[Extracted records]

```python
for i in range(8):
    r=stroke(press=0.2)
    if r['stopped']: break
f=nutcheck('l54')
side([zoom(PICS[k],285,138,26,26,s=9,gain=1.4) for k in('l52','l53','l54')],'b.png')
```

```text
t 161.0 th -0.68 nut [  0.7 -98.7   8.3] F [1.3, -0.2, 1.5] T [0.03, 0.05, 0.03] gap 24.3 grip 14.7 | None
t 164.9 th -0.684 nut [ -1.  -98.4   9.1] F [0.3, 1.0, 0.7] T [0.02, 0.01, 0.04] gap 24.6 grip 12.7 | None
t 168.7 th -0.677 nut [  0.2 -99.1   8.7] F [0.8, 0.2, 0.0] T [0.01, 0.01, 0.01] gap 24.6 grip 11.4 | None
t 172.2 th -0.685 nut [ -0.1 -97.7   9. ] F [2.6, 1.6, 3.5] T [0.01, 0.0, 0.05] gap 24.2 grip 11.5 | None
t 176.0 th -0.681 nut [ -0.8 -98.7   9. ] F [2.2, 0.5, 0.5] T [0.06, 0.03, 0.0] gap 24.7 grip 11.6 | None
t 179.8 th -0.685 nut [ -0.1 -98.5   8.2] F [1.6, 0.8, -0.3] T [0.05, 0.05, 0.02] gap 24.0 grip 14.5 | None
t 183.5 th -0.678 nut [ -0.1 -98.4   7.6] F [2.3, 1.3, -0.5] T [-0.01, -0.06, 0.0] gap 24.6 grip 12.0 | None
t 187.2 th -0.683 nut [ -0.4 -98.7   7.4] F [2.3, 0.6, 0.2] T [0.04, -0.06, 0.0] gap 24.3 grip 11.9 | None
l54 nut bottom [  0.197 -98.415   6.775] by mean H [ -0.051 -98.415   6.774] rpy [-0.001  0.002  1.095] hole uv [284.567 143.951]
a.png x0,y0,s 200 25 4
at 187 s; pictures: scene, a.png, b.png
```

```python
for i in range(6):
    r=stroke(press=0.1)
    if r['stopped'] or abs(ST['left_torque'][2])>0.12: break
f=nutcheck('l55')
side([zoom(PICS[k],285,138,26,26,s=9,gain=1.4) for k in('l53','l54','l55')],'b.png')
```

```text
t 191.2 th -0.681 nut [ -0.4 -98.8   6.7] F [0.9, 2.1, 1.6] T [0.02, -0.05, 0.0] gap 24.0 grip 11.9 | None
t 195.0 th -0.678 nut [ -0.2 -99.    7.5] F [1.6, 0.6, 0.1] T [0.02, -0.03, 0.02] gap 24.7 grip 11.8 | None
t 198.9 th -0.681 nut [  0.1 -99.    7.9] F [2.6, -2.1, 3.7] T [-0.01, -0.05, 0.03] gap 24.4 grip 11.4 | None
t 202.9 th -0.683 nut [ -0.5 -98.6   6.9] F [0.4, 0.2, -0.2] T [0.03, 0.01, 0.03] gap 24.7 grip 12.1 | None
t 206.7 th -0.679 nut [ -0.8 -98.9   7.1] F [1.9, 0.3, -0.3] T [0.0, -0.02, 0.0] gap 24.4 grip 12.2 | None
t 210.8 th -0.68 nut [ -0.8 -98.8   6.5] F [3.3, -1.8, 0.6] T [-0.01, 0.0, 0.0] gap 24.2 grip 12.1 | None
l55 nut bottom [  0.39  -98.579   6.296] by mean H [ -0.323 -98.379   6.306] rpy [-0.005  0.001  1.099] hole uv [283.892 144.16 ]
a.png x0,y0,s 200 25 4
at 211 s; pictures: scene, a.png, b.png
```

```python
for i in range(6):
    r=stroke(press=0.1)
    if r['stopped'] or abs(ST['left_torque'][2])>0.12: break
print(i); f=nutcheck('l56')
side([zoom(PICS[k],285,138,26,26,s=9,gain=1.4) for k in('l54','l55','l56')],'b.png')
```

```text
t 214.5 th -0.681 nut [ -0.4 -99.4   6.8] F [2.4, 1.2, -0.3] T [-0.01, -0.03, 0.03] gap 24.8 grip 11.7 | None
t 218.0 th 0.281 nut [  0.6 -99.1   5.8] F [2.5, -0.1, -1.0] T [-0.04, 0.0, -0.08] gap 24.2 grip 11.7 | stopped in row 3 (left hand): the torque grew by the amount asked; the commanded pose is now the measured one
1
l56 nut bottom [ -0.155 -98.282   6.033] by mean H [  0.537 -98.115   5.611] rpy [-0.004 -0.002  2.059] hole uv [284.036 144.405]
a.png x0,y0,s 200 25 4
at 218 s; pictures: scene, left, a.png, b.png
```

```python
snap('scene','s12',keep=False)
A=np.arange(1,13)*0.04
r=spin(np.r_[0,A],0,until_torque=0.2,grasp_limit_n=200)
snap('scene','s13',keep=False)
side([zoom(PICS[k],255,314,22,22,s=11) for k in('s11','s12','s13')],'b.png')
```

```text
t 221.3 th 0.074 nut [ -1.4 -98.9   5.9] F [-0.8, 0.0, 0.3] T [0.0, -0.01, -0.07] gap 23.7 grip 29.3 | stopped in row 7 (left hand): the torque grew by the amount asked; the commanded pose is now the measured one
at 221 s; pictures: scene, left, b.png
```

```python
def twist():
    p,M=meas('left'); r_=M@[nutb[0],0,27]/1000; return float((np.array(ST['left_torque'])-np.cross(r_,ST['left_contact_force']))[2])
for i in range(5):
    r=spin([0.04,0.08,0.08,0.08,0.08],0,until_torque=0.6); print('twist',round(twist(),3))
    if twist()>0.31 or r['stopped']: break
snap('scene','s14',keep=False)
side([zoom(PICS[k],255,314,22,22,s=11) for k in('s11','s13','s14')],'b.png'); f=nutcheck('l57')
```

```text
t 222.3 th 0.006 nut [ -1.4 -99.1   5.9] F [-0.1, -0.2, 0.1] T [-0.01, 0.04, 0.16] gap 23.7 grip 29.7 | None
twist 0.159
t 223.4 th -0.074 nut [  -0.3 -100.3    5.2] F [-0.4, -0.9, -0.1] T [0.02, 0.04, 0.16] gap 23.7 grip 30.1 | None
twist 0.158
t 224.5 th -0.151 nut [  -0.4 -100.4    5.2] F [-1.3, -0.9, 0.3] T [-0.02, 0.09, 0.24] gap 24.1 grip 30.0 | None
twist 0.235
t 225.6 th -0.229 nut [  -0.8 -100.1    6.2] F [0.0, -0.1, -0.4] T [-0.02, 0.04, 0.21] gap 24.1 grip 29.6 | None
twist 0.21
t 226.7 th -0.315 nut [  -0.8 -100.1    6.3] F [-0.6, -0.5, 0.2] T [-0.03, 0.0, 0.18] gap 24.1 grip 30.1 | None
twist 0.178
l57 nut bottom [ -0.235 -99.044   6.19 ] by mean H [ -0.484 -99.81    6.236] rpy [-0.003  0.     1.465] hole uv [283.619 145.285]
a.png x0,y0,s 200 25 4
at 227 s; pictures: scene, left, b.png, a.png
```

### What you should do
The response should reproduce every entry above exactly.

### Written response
```python
for i in range(8):
    r=stroke(press=0.2)
    if r['stopped']: break
f=nutcheck('l54')
side([zoom(PICS[k],285,138,26,26,s=9,gain=1.4) for k in('l52','l53','l54')],'b.png')
```

```text
t 161.0 th -0.68 nut [  0.7 -98.7   8.3] F [1.3, -0.2, 1.5] T [0.03, 0.05, 0.03] gap 24.3 grip 14.7 | None
t 164.9 th -0.684 nut [ -1.  -98.4   9.1] F [0.3, 1.0, 0.7] T [0.02, 0.01, 0.04] gap 24.6 grip 12.7 | None
t 168.7 th -0.677 nut [  0.2 -99.1   8.7] F [0.8, 0.2, 0.0] T [0.01, 0.01, 0.01] gap 24.6 grip 11.4 | None
t 172.2 th -0.685 nut [ -0.1 -97.7   9. ] F [2.6, 1.6, 3.5] T [0.01, 0.0, 0.05] gap 24.2 grip 11.5 | None
t 176.0 th -0.681 nut [ -0.8 -98.7   9. ] F [2.2, 0.5, 0.5] T [0.06, 0.03, 0.0] gap 24.7 grip 11.6 | None
t 179.8 th -0.685 nut [ -0.1 -98.5   8.2] F [1.6, 0.8, -0.3] T [0.05, 0.05, 0.02] gap 24.0 grip 14.5 | None
t 183.5 th -0.678 nut [ -0.1 -98.4   7.6] F [2.3, 1.3, -0.5] T [-0.01, -0.06, 0.0] gap 24.6 grip 12.0 | None
t 187.2 th -0.683 nut [ -0.4 -98.7   7.4] F [2.3, 0.6, 0.2] T [0.04, -0.06, 0.0] gap 24.3 grip 11.9 | None
l54 nut bottom [  0.197 -98.415   6.775] by mean H [ -0.051 -98.415   6.774] rpy [-0.001  0.002  1.095] hole uv [284.567 143.951]
a.png x0,y0,s 200 25 4
at 187 s; pictures: scene, a.png, b.png
```

```python
for i in range(6):
    r=stroke(press=0.1)
    if r['stopped'] or abs(ST['left_torque'][2])>0.12: break
f=nutcheck('l55')
side([zoom(PICS[k],285,138,26,26,s=9,gain=1.4) for k in('l53','l54','l55')],'b.png')
```

```text
t 191.2 th -0.681 nut [ -0.4 -98.8   6.7] F [0.9, 2.1, 1.6] T [0.02, -0.05, 0.0] gap 24.0 grip 11.9 | None
t 195.0 th -0.678 nut [ -0.2 -99.    7.5] F [1.6, 0.6, 0.1] T [0.02, -0.03, 0.02] gap 24.7 grip 11.8 | None
t 198.9 th -0.681 nut [  0.1 -99.    7.9] F [2.6, -2.1, 3.7] T [-0.01, -0.05, 0.03] gap 24.4 grip 11.4 | None
t 202.9 th -0.683 nut [ -0.5 -98.6   6.9] F [0.4, 0.2, -0.2] T [0.03, 0.01, 0.03] gap 24.7 grip 12.1 | None
t 206.7 th -0.679 nut [ -0.8 -98.9   7.1] F [1.9, 0.3, -0.3] T [0.0, -0.02, 0.0] gap 24.4 grip 12.2 | None
t 210.8 th -0.68 nut [ -0.8 -98.8   6.5] F [3.3, -1.8, 0.6] T [-0.01, 0.0, 0.0] gap 24.2 grip 12.1 | None
l55 nut bottom [  0.39  -98.579   6.296] by mean H [ -0.323 -98.379   6.306] rpy [-0.005  0.001  1.099] hole uv [283.892 144.16 ]
a.png x0,y0,s 200 25 4
at 211 s; pictures: scene, a.png, b.png
```

```python
for i in range(6):
    r=stroke(press=0.1)
    if r['stopped'] or abs(ST['left_torque'][2])>0.12: break
print(i); f=nutcheck('l56')
side([zoom(PICS[k],285,138,26,26,s=9,gain=1.4) for k in('l54','l55','l56')],'b.png')
```

```text
t 214.5 th -0.681 nut [ -0.4 -99.4   6.8] F [2.4, 1.2, -0.3] T [-0.01, -0.03, 0.03] gap 24.8 grip 11.7 | None
t 218.0 th 0.281 nut [  0.6 -99.1   5.8] F [2.5, -0.1, -1.0] T [-0.04, 0.0, -0.08] gap 24.2 grip 11.7 | stopped in row 3 (left hand): the torque grew by the amount asked; the commanded pose is now the measured one
1
l56 nut bottom [ -0.155 -98.282   6.033] by mean H [  0.537 -98.115   5.611] rpy [-0.004 -0.002  2.059] hole uv [284.036 144.405]
a.png x0,y0,s 200 25 4
at 218 s; pictures: scene, left, a.png, b.png
```

```python
snap('scene','s12',keep=False)
A=np.arange(1,13)*0.04
r=spin(np.r_[0,A],0,until_torque=0.2,grasp_limit_n=200)
snap('scene','s13',keep=False)
side([zoom(PICS[k],255,314,22,22,s=11) for k in('s11','s12','s13')],'b.png')
```

```text
t 221.3 th 0.074 nut [ -1.4 -98.9   5.9] F [-0.8, 0.0, 0.3] T [0.0, -0.01, -0.07] gap 23.7 grip 29.3 | stopped in row 7 (left hand): the torque grew by the amount asked; the commanded pose is now the measured one
at 221 s; pictures: scene, left, b.png
```

```python
def twist():
    p,M=meas('left'); r_=M@[nutb[0],0,27]/1000; return float((np.array(ST['left_torque'])-np.cross(r_,ST['left_contact_force']))[2])
for i in range(5):
    r=spin([0.04,0.08,0.08,0.08,0.08],0,until_torque=0.6); print('twist',round(twist(),3))
    if twist()>0.31 or r['stopped']: break
snap('scene','s14',keep=False)
side([zoom(PICS[k],255,314,22,22,s=11) for k in('s11','s13','s14')],'b.png'); f=nutcheck('l57')
```

```text
t 222.3 th 0.006 nut [ -1.4 -99.1   5.9] F [-0.1, -0.2, 0.1] T [-0.01, 0.04, 0.16] gap 23.7 grip 29.7 | None
twist 0.159
t 223.4 th -0.074 nut [  -0.3 -100.3    5.2] F [-0.4, -0.9, -0.1] T [0.02, 0.04, 0.16] gap 23.7 grip 30.1 | None
twist 0.158
t 224.5 th -0.151 nut [  -0.4 -100.4    5.2] F [-1.3, -0.9, 0.3] T [-0.02, 0.09, 0.24] gap 24.1 grip 30.0 | None
twist 0.235
t 225.6 th -0.229 nut [  -0.8 -100.1    6.2] F [0.0, -0.1, -0.4] T [-0.02, 0.04, 0.21] gap 24.1 grip 29.6 | None
twist 0.21
t 226.7 th -0.315 nut [  -0.8 -100.1    6.3] F [-0.6, -0.5, 0.2] T [-0.03, 0.0, 0.18] gap 24.1 grip 30.1 | None
twist 0.178
l57 nut bottom [ -0.235 -99.044   6.19 ] by mean H [ -0.484 -99.81    6.236] rpy [-0.003  0.     1.465] hole uv [283.619 145.285]
a.png x0,y0,s 200 25 4
at 227 s; pictures: scene, left, b.png, a.png
```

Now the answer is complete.